One of the questions I am asking at the moment is, what are the best metaphors we could use to describe the development of living things?
We are used to hearing about ‘survival of the fittest’, ‘the fruit of chance and necessity’ and ‘the blind watchmaker’. Of course there is competition and unpredictability in biological systems, but are these phrases the most representative of what is happening in every ecosystem? It is time to highlight some alternative metaphors that capture the full wonder of the processes involved in the growth and development of organisms and their communities.
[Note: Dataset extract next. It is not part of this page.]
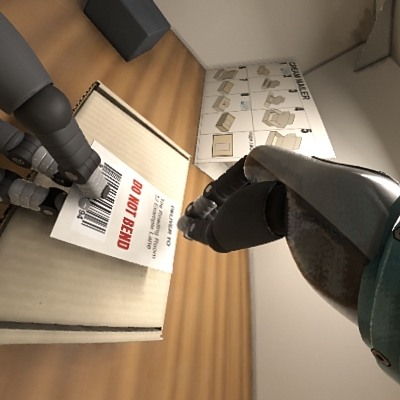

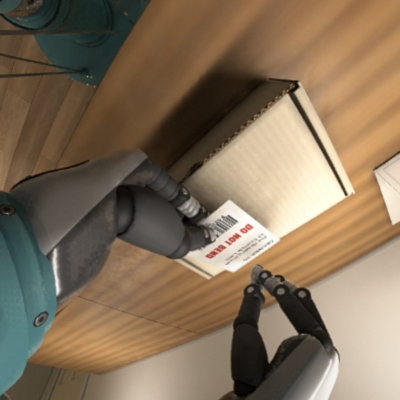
In recent years, a number of people have been proposing some alternative ways of seeing the living world. For example, I have found a rich seam of new metaphors in the work of Cambridge palaeobiologist Simon Conway Morris, who has been asking whether evolutionary processes are constrained, repeatable or even predictable. He used phrases like the map of life, biological organisation, evolutionary solutions, navigating biological space, and fine-tuning. These words all suggest a rather more nuanced view of evolution than simple blind chance.
‘Navigating’, ‘fine-tuning’ and ‘map’ suggest an intelligent process with a purpose, as do ‘solution’ and ‘organisation’. Of course metaphors can be over interpreted, and these phrases do not mean that every single molecule or organism is bent on achieving its own goal in life. Rather, this sort of language introduces the idea that the development of life on earth might be a more organised, creative process than some might think.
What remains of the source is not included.